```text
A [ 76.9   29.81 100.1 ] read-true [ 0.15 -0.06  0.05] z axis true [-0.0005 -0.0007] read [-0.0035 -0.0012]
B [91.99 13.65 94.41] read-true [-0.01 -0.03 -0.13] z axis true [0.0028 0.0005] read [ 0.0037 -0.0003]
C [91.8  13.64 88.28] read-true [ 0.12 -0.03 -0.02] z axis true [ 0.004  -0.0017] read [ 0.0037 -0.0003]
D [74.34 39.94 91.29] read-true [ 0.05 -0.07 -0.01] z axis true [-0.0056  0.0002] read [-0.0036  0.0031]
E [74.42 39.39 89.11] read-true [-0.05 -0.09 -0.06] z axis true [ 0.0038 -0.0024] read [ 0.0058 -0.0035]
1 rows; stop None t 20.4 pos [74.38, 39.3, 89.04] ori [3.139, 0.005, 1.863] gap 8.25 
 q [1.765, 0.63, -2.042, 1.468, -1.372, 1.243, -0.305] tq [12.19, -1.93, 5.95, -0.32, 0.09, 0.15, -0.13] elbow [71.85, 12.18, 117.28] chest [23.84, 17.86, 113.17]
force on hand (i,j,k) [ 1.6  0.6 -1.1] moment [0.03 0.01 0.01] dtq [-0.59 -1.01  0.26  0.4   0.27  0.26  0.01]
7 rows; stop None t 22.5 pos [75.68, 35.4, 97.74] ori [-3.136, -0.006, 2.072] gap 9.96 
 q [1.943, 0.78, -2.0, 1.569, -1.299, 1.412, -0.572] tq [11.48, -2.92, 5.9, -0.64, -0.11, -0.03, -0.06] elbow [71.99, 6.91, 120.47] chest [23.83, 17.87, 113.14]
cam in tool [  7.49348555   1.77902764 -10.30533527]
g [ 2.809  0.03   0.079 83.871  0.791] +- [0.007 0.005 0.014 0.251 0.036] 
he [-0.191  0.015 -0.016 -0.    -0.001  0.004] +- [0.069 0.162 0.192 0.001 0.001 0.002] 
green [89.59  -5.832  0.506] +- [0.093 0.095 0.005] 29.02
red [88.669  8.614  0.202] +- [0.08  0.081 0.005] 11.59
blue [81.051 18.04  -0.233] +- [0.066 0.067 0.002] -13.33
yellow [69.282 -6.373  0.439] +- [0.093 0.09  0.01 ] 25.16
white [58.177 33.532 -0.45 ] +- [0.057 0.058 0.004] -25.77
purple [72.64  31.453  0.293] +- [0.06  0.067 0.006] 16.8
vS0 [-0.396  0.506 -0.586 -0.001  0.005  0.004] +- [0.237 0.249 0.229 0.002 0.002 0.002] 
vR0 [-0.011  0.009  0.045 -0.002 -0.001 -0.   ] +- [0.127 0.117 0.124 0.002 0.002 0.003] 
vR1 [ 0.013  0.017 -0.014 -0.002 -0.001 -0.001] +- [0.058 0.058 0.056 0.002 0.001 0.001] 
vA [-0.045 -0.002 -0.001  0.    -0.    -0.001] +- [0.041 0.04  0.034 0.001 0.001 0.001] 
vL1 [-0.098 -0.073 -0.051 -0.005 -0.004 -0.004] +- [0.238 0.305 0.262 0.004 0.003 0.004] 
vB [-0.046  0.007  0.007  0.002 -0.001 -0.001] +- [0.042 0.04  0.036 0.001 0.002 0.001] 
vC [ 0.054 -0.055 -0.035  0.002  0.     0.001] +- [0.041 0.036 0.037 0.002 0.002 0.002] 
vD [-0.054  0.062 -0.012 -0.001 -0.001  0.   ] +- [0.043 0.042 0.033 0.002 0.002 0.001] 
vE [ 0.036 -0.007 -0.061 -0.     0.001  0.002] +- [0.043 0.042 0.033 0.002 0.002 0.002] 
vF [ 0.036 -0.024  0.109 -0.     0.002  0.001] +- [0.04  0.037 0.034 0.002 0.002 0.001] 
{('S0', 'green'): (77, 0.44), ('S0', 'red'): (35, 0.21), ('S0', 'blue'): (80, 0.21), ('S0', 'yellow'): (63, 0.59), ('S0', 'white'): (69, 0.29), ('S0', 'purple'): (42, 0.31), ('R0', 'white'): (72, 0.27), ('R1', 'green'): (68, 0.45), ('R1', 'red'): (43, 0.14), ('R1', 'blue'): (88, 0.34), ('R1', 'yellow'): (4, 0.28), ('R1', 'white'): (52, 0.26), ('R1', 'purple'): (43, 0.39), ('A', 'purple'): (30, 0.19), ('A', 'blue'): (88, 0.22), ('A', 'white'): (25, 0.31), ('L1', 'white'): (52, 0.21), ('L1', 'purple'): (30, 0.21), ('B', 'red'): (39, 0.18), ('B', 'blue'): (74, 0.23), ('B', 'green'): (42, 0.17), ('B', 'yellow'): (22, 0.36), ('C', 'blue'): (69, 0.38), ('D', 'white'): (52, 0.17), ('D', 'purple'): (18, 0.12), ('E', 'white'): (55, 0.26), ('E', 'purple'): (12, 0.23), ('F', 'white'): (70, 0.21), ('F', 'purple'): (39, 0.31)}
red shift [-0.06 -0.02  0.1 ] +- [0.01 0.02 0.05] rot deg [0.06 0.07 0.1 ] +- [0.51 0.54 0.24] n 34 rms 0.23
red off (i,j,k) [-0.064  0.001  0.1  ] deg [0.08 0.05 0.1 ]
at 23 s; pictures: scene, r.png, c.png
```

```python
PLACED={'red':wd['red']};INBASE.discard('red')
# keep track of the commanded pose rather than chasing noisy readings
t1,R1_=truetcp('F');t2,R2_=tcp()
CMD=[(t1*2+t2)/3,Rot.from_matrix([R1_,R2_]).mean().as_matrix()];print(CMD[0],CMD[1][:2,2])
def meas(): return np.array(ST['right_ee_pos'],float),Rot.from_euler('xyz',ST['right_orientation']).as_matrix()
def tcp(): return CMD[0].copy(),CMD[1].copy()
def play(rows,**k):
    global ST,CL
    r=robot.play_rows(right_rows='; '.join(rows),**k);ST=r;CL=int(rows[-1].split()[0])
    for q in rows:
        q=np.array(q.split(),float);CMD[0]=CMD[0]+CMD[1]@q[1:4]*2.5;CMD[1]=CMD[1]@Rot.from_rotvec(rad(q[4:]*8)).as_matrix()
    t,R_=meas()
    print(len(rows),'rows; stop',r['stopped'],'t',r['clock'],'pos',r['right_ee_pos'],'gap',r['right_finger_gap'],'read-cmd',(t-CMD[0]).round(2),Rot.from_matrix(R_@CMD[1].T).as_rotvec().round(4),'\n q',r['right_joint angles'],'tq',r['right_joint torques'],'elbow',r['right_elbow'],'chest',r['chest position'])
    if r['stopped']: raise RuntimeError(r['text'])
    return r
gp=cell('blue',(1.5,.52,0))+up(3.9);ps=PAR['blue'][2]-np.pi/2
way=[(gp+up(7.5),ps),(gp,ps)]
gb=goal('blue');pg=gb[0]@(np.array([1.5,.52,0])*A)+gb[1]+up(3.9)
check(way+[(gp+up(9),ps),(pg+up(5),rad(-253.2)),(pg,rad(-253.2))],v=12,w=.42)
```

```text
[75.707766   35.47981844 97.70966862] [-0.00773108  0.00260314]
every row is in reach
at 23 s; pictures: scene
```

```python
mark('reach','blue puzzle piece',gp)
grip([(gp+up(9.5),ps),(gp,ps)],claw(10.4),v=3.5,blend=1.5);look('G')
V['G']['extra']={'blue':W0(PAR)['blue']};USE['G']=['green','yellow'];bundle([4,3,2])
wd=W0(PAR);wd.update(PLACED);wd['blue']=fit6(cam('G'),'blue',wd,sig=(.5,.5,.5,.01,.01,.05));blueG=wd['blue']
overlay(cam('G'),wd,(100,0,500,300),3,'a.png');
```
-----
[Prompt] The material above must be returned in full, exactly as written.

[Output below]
```text
A [ 76.9   29.81 100.1 ] read-true [ 0.15 -0.06  0.05] z axis true [-0.0005 -0.0007] read [-0.0035 -0.0012]
B [91.99 13.65 94.41] read-true [-0.01 -0.03 -0.13] z axis true [0.0028 0.0005] read [ 0.0037 -0.0003]
C [91.8  13.64 88.28] read-true [ 0.12 -0.03 -0.02] z axis true [ 0.004  -0.0017] read [ 0.0037 -0.0003]
D [74.34 39.94 91.29] read-true [ 0.05 -0.07 -0.01] z axis true [-0.0056  0.0002] read [-0.0036  0.0031]
E [74.42 39.39 89.11] read-true [-0.05 -0.09 -0.06] z axis true [ 0.0038 -0.0024] read [ 0.0058 -0.0035]
1 rows; stop None t 20.4 pos [74.38, 39.3, 89.04] ori [3.139, 0.005, 1.863] gap 8.25 
 q [1.765, 0.63, -2.042, 1.468, -1.372, 1.243, -0.305] tq [12.19, -1.93, 5.95, -0.32, 0.09, 0.15, -0.13] elbow [71.85, 12.18, 117.28] chest [23.84, 17.86, 113.17]
force on hand (i,j,k) [ 1.6  0.6 -1.1] moment [0.03 0.01 0.01] dtq [-0.59 -1.01  0.26  0.4   0.27  0.26  0.01]
7 rows; stop None t 22.5 pos [75.68, 35.4, 97.74] ori [-3.136, -0.006, 2.072] gap 9.96 
 q [1.943, 0.78, -2.0, 1.569, -1.299, 1.412, -0.572] tq [11.48, -2.92, 5.9, -0.64, -0.11, -0.03, -0.06] elbow [71.99, 6.91, 120.47] chest [23.83, 17.87, 113.14]
cam in tool [  7.49348555   1.77902764 -10.30533527]
g [ 2.809  0.03   0.079 83.871  0.791] +- [0.007 0.005 0.014 0.251 0.036] 
he [-0.191  0.015 -0.016 -0.    -0.001  0.004] +- [0.069 0.162 0.192 0.001 0.001 0.002] 
green [89.59  -5.832  0.506] +- [0.093 0.095 0.005] 29.02
red [88.669  8.614  0.202] +- [0.08  0.081 0.005] 11.59
blue [81.051 18.04  -0.233] +- [0.066 0.067 0.002] -13.33
yellow [69.282 -6.373  0.439] +- [0.093 0.09  0.01 ] 25.16
white [58.177 33.532 -0.45 ] +- [0.057 0.058 0.004] -25.77
purple [72.64  31.453  0.293] +- [0.06  0.067 0.006] 16.8
vS0 [-0.396  0.506 -0.586 -0.001  0.005  0.004] +- [0.237 0.249 0.229 0.002 0.002 0.002] 
vR0 [-0.011  0.009  0.045 -0.002 -0.001 -0.   ] +- [0.127 0.117 0.124 0.002 0.002 0.003] 
vR1 [ 0.013  0.017 -0.014 -0.002 -0.001 -0.001] +- [0.058 0.058 0.056 0.002 0.001 0.001] 
vA [-0.045 -0.002 -0.001  0.    -0.    -0.001] +- [0.041 0.04  0.034 0.001 0.001 0.001] 
vL1 [-0.098 -0.073 -0.051 -0.005 -0.004 -0.004] +- [0.238 0.305 0.262 0.004 0.003 0.004] 
vB [-0.046  0.007  0.007  0.002 -0.001 -0.001] +- [0.042 0.04  0.036 0.001 0.002 0.001] 
vC [ 0.054 -0.055 -0.035  0.002  0.     0.001] +- [0.041 0.036 0.037 0.002 0.002 0.002] 
vD [-0.054  0.062 -0.012 -0.001 -0.001  0.   ] +- [0.043 0.042 0.033 0.002 0.002 0.001] 
vE [ 0.036 -0.007 -0.061 -0.     0.001  0.002] +- [0.043 0.042 0.033 0.002 0.002 0.002] 
vF [ 0.036 -0.024  0.109 -0.     0.002  0.001] +- [0.04  0.037 0.034 0.002 0.002 0.001] 
{('S0', 'green'): (77, 0.44), ('S0', 'red'): (35, 0.21), ('S0', 'blue'): (80, 0.21), ('S0', 'yellow'): (63, 0.59), ('S0', 'white'): (69, 0.29), ('S0', 'purple'): (42, 0.31), ('R0', 'white'): (72, 0.27), ('R1', 'green'): (68, 0.45), ('R1', 'red'): (43, 0.14), ('R1', 'blue'): (88, 0.34), ('R1', 'yellow'): (4, 0.28), ('R1', 'white'): (52, 0.26), ('R1', 'purple'): (43, 0.39), ('A', 'purple'): (30, 0.19), ('A', 'blue'): (88, 0.22), ('A', 'white'): (25, 0.31), ('L1', 'white'): (52, 0.21), ('L1', 'purple'): (30, 0.21), ('B', 'red'): (39, 0.18), ('B', 'blue'): (74, 0.23), ('B', 'green'): (42, 0.17), ('B', 'yellow'): (22, 0.36), ('C', 'blue'): (69, 0.38), ('D', 'white'): (52, 0.17), ('D', 'purple'): (18, 0.12), ('E', 'white'): (55, 0.26), ('E', 'purple'): (12, 0.23), ('F', 'white'): (70, 0.21), ('F', 'purple'): (39, 0.31)}
red shift [-0.06 -0.02  0.1 ] +- [0.01 0.02 0.05] rot deg [0.06 0.07 0.1 ] +- [0.51 0.54 0.24] n 34 rms 0.23
red off (i,j,k) [-0.064  0.001  0.1  ] deg [0.08 0.05 0.1 ]
at 23 s; pictures: scene, r.png, c.png
```

```python
PLACED={'red':wd['red']};INBASE.discard('red')
# keep track of the commanded pose rather than chasing noisy readings
t1,R1_=truetcp('F');t2,R2_=tcp()
CMD=[(t1*2+t2)/3,Rot.from_matrix([R1_,R2_]).mean().as_matrix()];print(CMD[0],CMD[1][:2,2])
def meas(): return np.array(ST['right_ee_pos'],float),Rot.from_euler('xyz',ST['right_orientation']).as_matrix()
def tcp(): return CMD[0].copy(),CMD[1].copy()
def play(rows,**k):
    global ST,CL
    r=robot.play_rows(right_rows='; '.join(rows),**k);ST=r;CL=int(rows[-1].split()[0])
    for q in rows:
        q=np.array(q.split(),float);CMD[0]=CMD[0]+CMD[1]@q[1:4]*2.5;CMD[1]=CMD[1]@Rot.from_rotvec(rad(q[4:]*8)).as_matrix()
    t,R_=meas()
    print(len(rows),'rows; stop',r['stopped'],'t',r['clock'],'pos',r['right_ee_pos'],'gap',r['right_finger_gap'],'read-cmd',(t-CMD[0]).round(2),Rot.from_matrix(R_@CMD[1].T).as_rotvec().round(4),'\n q',r['right_joint angles'],'tq',r['right_joint torques'],'elbow',r['right_elbow'],'chest',r['chest position'])
    if r['stopped']: raise RuntimeError(r['text'])
    return r
gp=cell('blue',(1.5,.52,0))+up(3.9);ps=PAR['blue'][2]-np.pi/2
way=[(gp+up(7.5),ps),(gp,ps)]
gb=goal('blue');pg=gb[0]@(np.array([1.5,.52,0])*A)+gb[1]+up(3.9)
check(way+[(gp+up(9),ps),(pg+up(5),rad(-253.2)),(pg,rad(-253.2))],v=12,w=.42)
```

```text
[75.707766   35.47981844 97.70966862] [-0.00773108  0.00260314]
every row is in reach
at 23 s; pictures: scene
```

```python
mark('reach','blue puzzle piece',gp)
grip([(gp+up(9.5),ps),(gp,ps)],claw(10.4),v=3.5,blend=1.5);look('G')
V['G']['extra']={'blue':W0(PAR)['blue']};USE['G']=['green','yellow'];bundle([4,3,2])
wd=W0(PAR);wd.update(PLACED);wd['blue']=fit6(cam('G'),'blue',wd,sig=(.5,.5,.5,.01,.01,.05));blueG=wd['blue']
overlay(cam('G'),wd,(100,0,500,300),3,'a.png');
```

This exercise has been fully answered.